The second issue on the horizon is how BHP will approach the mining tax if a Coalition government takes power in September. As one of the companies that helped create the "Minerals Resource Rent Tax" out of the ashes of Kevin Rudd's "Resource Super Profits Tax", BHP is awkwardly positioned as part creator and part critic of the tax.

Opposition Leader Tony Abbott has vowed to repeal the tax should he win power in four months' time, yet during a recent Senate inquiry hearing, BHP representatives conspicuously avoided answering questions as to whether the tax should be repealed in the future.

With yields from the tax far below what the Gillard government expected, Mackenzie and the rest of the mining sector may find some of their other tax breaks under pressure in Tuesday's budget papers.

The port

Despite widespread pessimism about the future of the iron ore sector, the ancient deposits in the Pilbara are still BHP's biggest revenue-spinner by a comfortable margin.

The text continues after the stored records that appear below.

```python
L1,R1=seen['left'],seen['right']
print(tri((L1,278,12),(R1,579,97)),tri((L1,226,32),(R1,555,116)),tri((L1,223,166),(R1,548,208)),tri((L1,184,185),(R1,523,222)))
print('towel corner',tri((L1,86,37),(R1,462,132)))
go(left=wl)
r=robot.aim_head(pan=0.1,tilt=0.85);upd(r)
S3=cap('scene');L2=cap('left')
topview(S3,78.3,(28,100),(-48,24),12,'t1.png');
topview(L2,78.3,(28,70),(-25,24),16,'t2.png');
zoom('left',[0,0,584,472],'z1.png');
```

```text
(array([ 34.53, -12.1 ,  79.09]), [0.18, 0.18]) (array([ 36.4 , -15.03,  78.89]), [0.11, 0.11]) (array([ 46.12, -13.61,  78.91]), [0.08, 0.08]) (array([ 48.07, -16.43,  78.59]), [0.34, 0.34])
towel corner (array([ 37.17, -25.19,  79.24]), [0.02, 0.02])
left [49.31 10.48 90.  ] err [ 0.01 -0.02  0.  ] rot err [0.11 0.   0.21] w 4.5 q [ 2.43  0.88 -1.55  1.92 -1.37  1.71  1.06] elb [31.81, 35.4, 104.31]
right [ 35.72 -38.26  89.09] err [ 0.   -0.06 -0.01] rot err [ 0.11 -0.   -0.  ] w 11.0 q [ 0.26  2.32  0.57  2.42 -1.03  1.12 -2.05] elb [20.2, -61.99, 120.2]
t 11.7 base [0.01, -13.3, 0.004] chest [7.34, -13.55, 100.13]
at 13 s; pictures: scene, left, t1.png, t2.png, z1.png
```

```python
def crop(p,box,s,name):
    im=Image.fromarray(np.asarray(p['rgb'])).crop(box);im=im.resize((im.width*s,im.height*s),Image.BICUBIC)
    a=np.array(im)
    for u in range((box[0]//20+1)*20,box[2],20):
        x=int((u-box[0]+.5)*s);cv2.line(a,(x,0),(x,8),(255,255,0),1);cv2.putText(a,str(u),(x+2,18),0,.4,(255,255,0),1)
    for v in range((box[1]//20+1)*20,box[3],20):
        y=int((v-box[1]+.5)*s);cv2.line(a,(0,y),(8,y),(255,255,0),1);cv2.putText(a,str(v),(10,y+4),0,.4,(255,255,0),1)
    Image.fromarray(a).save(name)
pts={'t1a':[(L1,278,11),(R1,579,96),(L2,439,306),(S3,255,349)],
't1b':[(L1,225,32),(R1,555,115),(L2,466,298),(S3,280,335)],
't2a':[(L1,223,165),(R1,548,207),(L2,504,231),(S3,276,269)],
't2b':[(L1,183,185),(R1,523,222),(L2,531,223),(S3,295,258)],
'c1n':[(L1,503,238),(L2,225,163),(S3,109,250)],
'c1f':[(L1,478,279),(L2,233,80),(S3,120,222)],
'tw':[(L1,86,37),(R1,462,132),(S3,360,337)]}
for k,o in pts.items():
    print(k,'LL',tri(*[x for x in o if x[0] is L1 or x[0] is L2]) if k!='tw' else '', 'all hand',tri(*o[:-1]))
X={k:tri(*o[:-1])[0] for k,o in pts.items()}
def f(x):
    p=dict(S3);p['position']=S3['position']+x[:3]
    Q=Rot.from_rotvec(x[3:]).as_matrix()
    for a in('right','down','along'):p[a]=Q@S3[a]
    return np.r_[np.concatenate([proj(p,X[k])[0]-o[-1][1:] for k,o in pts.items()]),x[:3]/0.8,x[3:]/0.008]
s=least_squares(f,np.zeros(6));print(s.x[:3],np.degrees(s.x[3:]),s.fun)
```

But the corporate landscape of this vast region is set to change in the first couple of months of Mackenzie's tenure. Iron ore rival Fortescue Metals Group is likely to open its railway line to third parties, and many expect to see Atlas Iron take advantage of the freer attitude toward sharing transport infrastructure. BHP will be an interested spectator to the process for many reasons, not least because it will dramatically increase traffic through Port Hedland, where BHP is seeking to find more export capacity. Could that be why Mackenzie spent Thursday and Friday of this week inspecting BHP's iron ore port facilities and the Yandi mine?

The next big thing

In BHP's world there are projects, and then there are "mega projects".

The latter category has been out of fashion over the past 18 months, as cooling commodity prices made big projects such as Olympic Dam look too difficult. Canada's Jansen Potash deposit falls into the "mega-project" category, but with an estimated $US13 billion price tag, it only just makes the grade. For that reason it may be the first to reappear when the company's self-imposed freeze on approving big new projects lapses after June 30. Despite still being at the feasibility stage of planning, BHP's chief financial officer, Graham Kerr, recently said Jansen "will probably come to the board next financial year". That means a busy 14 months of development work and perhaps, searching for a joint venture partner. BHP likes to own and operate its assets, but with spare cash very tight, selling a stake to a partner could make Jansen viable much sooner. Is it a coincidence that BHP this week did its first ever bond issue for $750 million worth of Canadian currency?

The other side of

the world

Britain has been BHP's second home ever since the 2001 merger with Billiton left the company a second listing on the London Stock Exchange. It is also where several of the company's biggest investors are based, including BlackRock's Evy Hambro, who controls the biggest holding in the company. Yet for the first time in many years, not a single member of BHP's 11-person group management committee will be based there. With the newly merged Glencore/Xstrata behemoth commanding much attention in London, maintaining a profile in Britain will be a challenge from the opposite side of the world, even if you happen to be Scottish.

The brownfield

Barely seven months ago, Mackenzie was hosting investors and analysts at the Spence copper mine in Chile. Now in the early months of his leadership, the low-profile asset will likely feature in more than a few conversations around the BHP boardtable. Despite the aversion to approving spending, the company believes it can extend the mine's life by over 50 years with a $3 billion project targeting underground ores.

Demand for copper is tipped to remain strong for many decades and the commodity is preferred by BHP over steel ingredients such as iron ore. But competition for expansion funding within BHP is incredibly tight, and Chile is facing many of the same rising cost pressures that are evident here. For all of BHP's complaints about the industrial relations regime in Australia, Chile's union movement is at least as volatile.